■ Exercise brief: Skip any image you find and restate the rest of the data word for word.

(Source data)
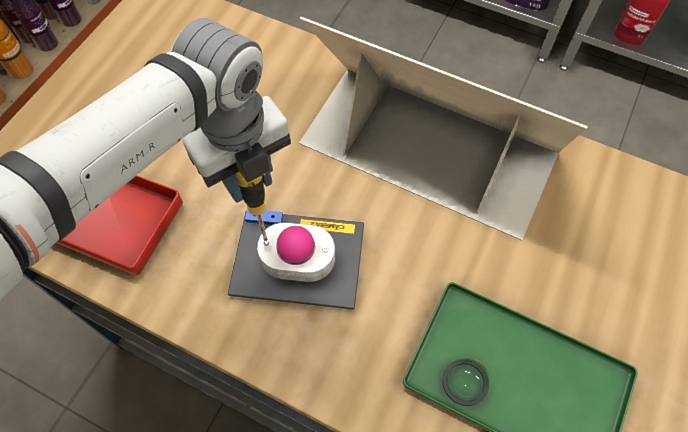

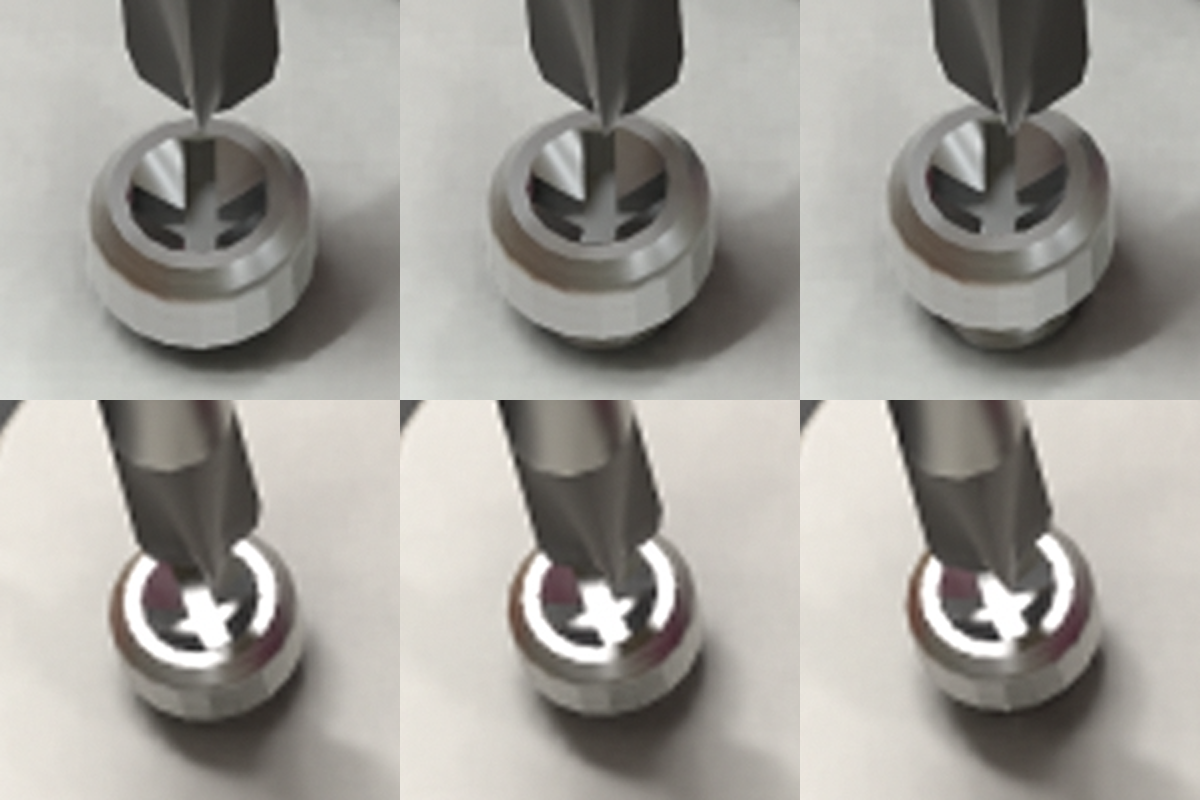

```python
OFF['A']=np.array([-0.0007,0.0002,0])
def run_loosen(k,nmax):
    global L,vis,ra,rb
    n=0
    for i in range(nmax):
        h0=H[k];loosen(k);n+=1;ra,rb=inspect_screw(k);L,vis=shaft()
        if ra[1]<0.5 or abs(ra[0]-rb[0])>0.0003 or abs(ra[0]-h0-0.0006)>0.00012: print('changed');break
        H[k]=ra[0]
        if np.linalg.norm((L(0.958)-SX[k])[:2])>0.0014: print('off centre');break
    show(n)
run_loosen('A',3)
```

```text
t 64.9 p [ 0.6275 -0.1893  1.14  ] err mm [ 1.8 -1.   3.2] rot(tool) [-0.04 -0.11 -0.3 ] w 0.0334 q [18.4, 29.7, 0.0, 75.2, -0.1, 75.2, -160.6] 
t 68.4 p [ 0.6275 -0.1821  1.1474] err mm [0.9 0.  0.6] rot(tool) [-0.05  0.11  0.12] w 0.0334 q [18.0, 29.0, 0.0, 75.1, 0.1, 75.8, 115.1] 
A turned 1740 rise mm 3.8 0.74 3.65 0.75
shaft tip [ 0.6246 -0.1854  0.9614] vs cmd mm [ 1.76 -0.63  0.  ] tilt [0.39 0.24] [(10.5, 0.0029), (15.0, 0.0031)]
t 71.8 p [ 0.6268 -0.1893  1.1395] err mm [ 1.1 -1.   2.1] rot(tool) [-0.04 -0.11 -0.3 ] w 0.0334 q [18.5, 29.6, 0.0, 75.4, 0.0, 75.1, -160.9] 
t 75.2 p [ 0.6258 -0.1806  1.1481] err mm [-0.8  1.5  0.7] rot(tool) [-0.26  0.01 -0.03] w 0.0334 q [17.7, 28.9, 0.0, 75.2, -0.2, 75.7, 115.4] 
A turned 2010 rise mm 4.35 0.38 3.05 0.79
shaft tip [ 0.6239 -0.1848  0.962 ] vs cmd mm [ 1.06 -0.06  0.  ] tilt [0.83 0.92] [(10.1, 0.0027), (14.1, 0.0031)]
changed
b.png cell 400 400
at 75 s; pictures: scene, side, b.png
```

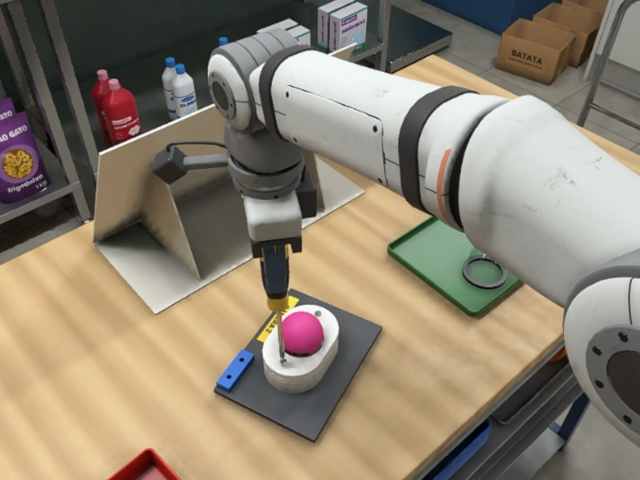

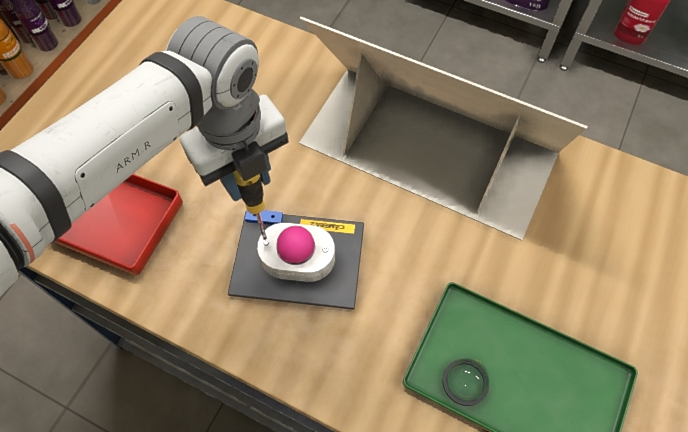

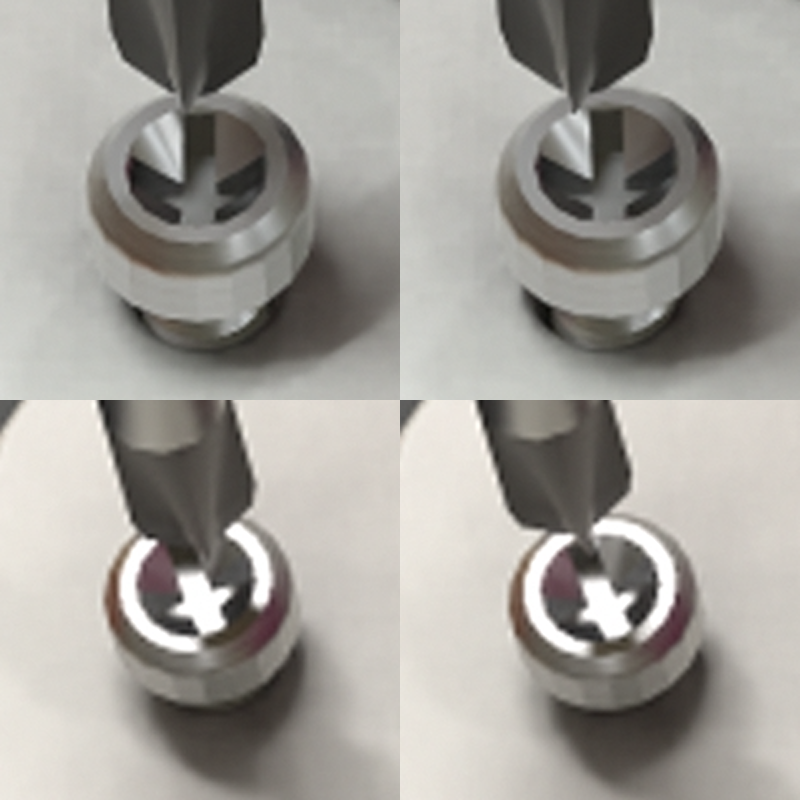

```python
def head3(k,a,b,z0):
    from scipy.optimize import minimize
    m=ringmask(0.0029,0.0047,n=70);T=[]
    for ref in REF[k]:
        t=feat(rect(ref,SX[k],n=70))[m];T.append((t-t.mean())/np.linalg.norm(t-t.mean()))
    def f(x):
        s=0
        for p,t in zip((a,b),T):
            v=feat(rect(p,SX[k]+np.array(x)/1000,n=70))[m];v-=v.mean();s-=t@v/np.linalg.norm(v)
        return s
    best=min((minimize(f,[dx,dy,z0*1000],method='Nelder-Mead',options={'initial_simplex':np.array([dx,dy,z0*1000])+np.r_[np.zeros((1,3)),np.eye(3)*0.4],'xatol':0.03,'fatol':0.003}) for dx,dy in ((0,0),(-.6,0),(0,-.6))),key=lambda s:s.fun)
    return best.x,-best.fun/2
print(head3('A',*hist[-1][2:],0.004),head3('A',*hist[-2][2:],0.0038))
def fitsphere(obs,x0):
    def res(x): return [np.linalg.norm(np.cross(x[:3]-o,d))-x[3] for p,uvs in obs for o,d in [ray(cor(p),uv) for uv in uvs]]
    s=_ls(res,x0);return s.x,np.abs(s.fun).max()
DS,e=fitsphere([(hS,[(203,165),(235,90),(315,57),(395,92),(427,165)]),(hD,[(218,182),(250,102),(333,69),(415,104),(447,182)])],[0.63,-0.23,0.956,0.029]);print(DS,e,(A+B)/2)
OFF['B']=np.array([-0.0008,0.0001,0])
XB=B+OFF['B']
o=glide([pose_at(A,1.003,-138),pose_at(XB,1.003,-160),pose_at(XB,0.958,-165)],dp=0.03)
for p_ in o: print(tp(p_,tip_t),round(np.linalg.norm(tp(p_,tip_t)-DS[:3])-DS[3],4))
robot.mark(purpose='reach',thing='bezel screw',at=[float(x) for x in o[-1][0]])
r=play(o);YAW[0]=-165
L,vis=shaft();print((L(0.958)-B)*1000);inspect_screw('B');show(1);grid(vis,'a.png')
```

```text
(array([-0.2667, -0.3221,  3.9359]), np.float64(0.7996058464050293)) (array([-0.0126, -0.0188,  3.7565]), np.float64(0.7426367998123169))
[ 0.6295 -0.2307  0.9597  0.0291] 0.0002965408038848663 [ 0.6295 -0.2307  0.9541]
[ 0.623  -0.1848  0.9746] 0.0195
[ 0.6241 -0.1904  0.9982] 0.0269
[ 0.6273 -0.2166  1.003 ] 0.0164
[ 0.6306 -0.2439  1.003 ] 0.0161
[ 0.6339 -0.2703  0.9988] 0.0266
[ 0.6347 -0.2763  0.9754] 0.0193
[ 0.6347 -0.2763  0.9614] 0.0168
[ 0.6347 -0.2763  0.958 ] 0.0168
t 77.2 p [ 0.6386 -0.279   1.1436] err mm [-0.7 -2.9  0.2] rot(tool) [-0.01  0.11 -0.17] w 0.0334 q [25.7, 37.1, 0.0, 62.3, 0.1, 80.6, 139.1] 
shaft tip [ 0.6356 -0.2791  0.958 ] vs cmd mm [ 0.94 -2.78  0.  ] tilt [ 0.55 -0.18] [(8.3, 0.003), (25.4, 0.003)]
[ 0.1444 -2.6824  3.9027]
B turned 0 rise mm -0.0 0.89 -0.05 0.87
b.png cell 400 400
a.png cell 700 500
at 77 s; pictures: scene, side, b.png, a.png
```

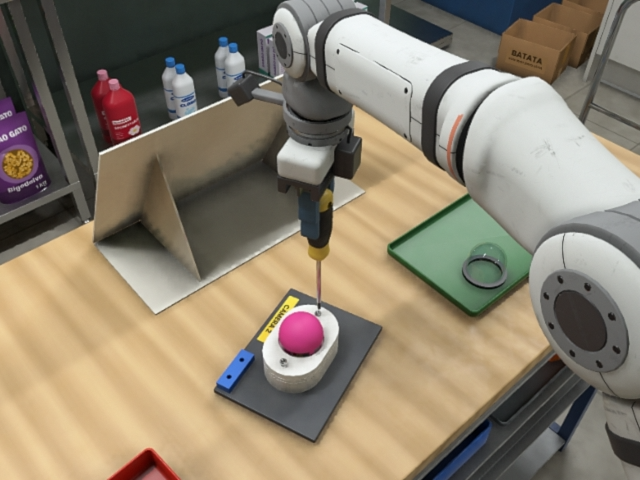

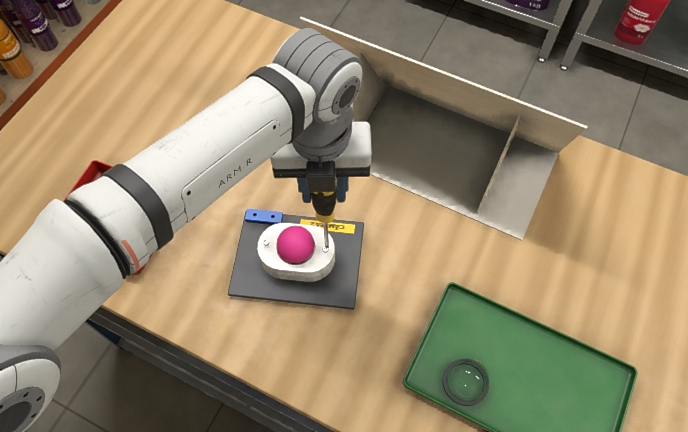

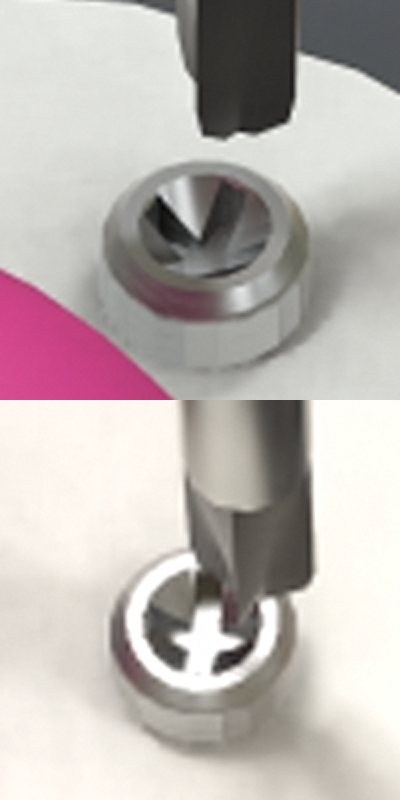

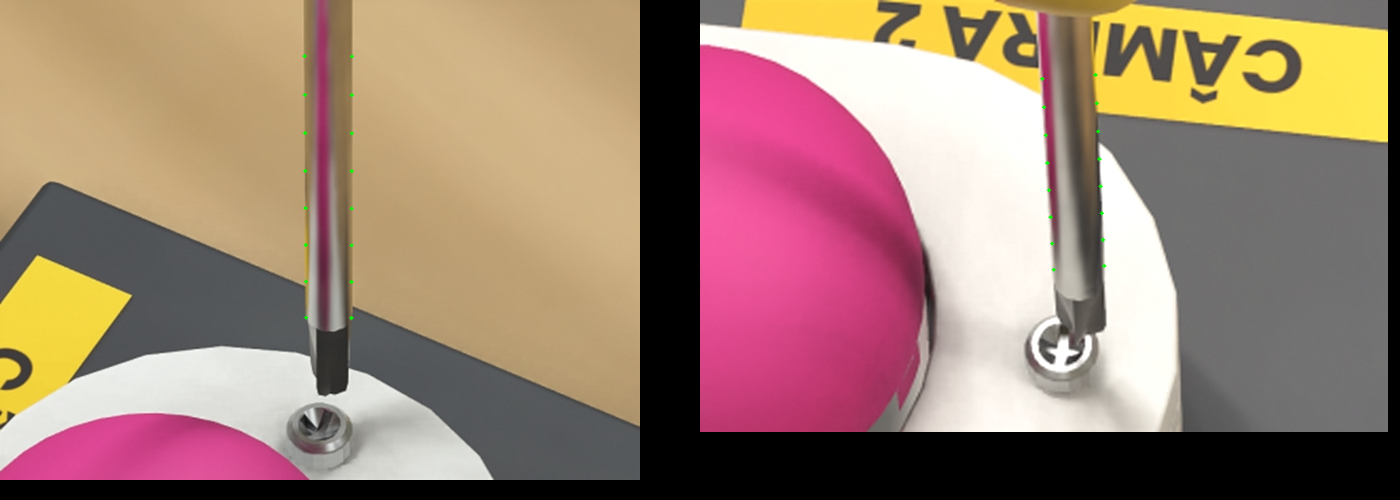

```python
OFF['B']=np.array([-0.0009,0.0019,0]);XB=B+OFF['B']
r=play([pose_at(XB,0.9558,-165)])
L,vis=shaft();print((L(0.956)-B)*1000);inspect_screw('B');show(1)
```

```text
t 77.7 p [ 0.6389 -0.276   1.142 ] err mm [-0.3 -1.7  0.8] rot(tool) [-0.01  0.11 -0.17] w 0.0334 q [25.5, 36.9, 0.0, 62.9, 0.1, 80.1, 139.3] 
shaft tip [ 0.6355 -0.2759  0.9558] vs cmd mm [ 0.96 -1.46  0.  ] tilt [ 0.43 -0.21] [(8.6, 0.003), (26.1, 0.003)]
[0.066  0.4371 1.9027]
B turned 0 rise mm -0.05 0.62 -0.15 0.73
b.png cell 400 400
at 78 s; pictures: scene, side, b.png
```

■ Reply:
```python
OFF['A']=np.array([-0.0007,0.0002,0])
def run_loosen(k,nmax):
    global L,vis,ra,rb
    n=0
    for i in range(nmax):
        h0=H[k];loosen(k);n+=1;ra,rb=inspect_screw(k);L,vis=shaft()
        if ra[1]<0.5 or abs(ra[0]-rb[0])>0.0003 or abs(ra[0]-h0-0.0006)>0.00012: print('changed');break
        H[k]=ra[0]
        if np.linalg.norm((L(0.958)-SX[k])[:2])>0.0014: print('off centre');break
    show(n)
run_loosen('A',3)
```

```text
t 64.9 p [ 0.6275 -0.1893  1.14  ] err mm [ 1.8 -1.   3.2] rot(tool) [-0.04 -0.11 -0.3 ] w 0.0334 q [18.4, 29.7, 0.0, 75.2, -0.1, 75.2, -160.6] 
t 68.4 p [ 0.6275 -0.1821  1.1474] err mm [0.9 0.  0.6] rot(tool) [-0.05  0.11  0.12] w 0.0334 q [18.0, 29.0, 0.0, 75.1, 0.1, 75.8, 115.1] 
A turned 1740 rise mm 3.8 0.74 3.65 0.75
shaft tip [ 0.6246 -0.1854  0.9614] vs cmd mm [ 1.76 -0.63  0.  ] tilt [0.39 0.24] [(10.5, 0.0029), (15.0, 0.0031)]
t 71.8 p [ 0.6268 -0.1893  1.1395] err mm [ 1.1 -1.   2.1] rot(tool) [-0.04 -0.11 -0.3 ] w 0.0334 q [18.5, 29.6, 0.0, 75.4, 0.0, 75.1, -160.9] 
t 75.2 p [ 0.6258 -0.1806  1.1481] err mm [-0.8  1.5  0.7] rot(tool) [-0.26  0.01 -0.03] w 0.0334 q [17.7, 28.9, 0.0, 75.2, -0.2, 75.7, 115.4] 
A turned 2010 rise mm 4.35 0.38 3.05 0.79
shaft tip [ 0.6239 -0.1848  0.962 ] vs cmd mm [ 1.06 -0.06  0.  ] tilt [0.83 0.92] [(10.1, 0.0027), (14.1, 0.0031)]
changed
b.png cell 400 400
at 75 s; pictures: scene, side, b.png
```




```python
def head3(k,a,b,z0):
    from scipy.optimize import minimize
    m=ringmask(0.0029,0.0047,n=70);T=[]
    for ref in REF[k]:
        t=feat(rect(ref,SX[k],n=70))[m];T.append((t-t.mean())/np.linalg.norm(t-t.mean()))
    def f(x):
        s=0
        for p,t in zip((a,b),T):
            v=feat(rect(p,SX[k]+np.array(x)/1000,n=70))[m];v-=v.mean();s-=t@v/np.linalg.norm(v)
        return s
    best=min((minimize(f,[dx,dy,z0*1000],method='Nelder-Mead',options={'initial_simplex':np.array([dx,dy,z0*1000])+np.r_[np.zeros((1,3)),np.eye(3)*0.4],'xatol':0.03,'fatol':0.003}) for dx,dy in ((0,0),(-.6,0),(0,-.6))),key=lambda s:s.fun)
    return best.x,-best.fun/2
print(head3('A',*hist[-1][2:],0.004),head3('A',*hist[-2][2:],0.0038))
def fitsphere(obs,x0):
    def res(x): return [np.linalg.norm(np.cross(x[:3]-o,d))-x[3] for p,uvs in obs for o,d in [ray(cor(p),uv) for uv in uvs]]
    s=_ls(res,x0);return s.x,np.abs(s.fun).max()
DS,e=fitsphere([(hS,[(203,165),(235,90),(315,57),(395,92),(427,165)]),(hD,[(218,182),(250,102),(333,69),(415,104),(447,182)])],[0.63,-0.23,0.956,0.029]);print(DS,e,(A+B)/2)
OFF['B']=np.array([-0.0008,0.0001,0])
XB=B+OFF['B']
o=glide([pose_at(A,1.003,-138),pose_at(XB,1.003,-160),pose_at(XB,0.958,-165)],dp=0.03)
for p_ in o: print(tp(p_,tip_t),round(np.linalg.norm(tp(p_,tip_t)-DS[:3])-DS[3],4))
robot.mark(purpose='reach',thing='bezel screw',at=[float(x) for x in o[-1][0]])
r=play(o);YAW[0]=-165
L,vis=shaft();print((L(0.958)-B)*1000);inspect_screw('B');show(1);grid(vis,'a.png')
```

```text
(array([-0.2667, -0.3221,  3.9359]), np.float64(0.7996058464050293)) (array([-0.0126, -0.0188,  3.7565]), np.float64(0.7426367998123169))
[ 0.6295 -0.2307  0.9597  0.0291] 0.0002965408038848663 [ 0.6295 -0.2307  0.9541]
[ 0.623  -0.1848  0.9746] 0.0195
[ 0.6241 -0.1904  0.9982] 0.0269
[ 0.6273 -0.2166  1.003 ] 0.0164
[ 0.6306 -0.2439  1.003 ] 0.0161
[ 0.6339 -0.2703  0.9988] 0.0266
[ 0.6347 -0.2763  0.9754] 0.0193
[ 0.6347 -0.2763  0.9614] 0.0168
[ 0.6347 -0.2763  0.958 ] 0.0168
t 77.2 p [ 0.6386 -0.279   1.1436] err mm [-0.7 -2.9  0.2] rot(tool) [-0.01  0.11 -0.17] w 0.0334 q [25.7, 37.1, 0.0, 62.3, 0.1, 80.6, 139.1] 
shaft tip [ 0.6356 -0.2791  0.958 ] vs cmd mm [ 0.94 -2.78  0.  ] tilt [ 0.55 -0.18] [(8.3, 0.003), (25.4, 0.003)]
[ 0.1444 -2.6824  3.9027]
B turned 0 rise mm -0.0 0.89 -0.05 0.87
b.png cell 400 400
a.png cell 700 500
at 77 s; pictures: scene, side, b.png, a.png
```





```python
OFF['B']=np.array([-0.0009,0.0019,0]);XB=B+OFF['B']
r=play([pose_at(XB,0.9558,-165)])
L,vis=shaft();print((L(0.956)-B)*1000);inspect_screw('B');show(1)
```

```text
t 77.7 p [ 0.6389 -0.276   1.142 ] err mm [-0.3 -1.7  0.8] rot(tool) [-0.01  0.11 -0.17] w 0.0334 q [25.5, 36.9, 0.0, 62.9, 0.1, 80.1, 139.3] 
shaft tip [ 0.6355 -0.2759  0.9558] vs cmd mm [ 0.96 -1.46  0.  ] tilt [ 0.43 -0.21] [(8.6, 0.003), (26.1, 0.003)]
[0.066  0.4371 1.9027]
B turned 0 rise mm -0.05 0.62 -0.15 0.73
b.png cell 400 400
at 78 s; pictures: scene, side, b.png
```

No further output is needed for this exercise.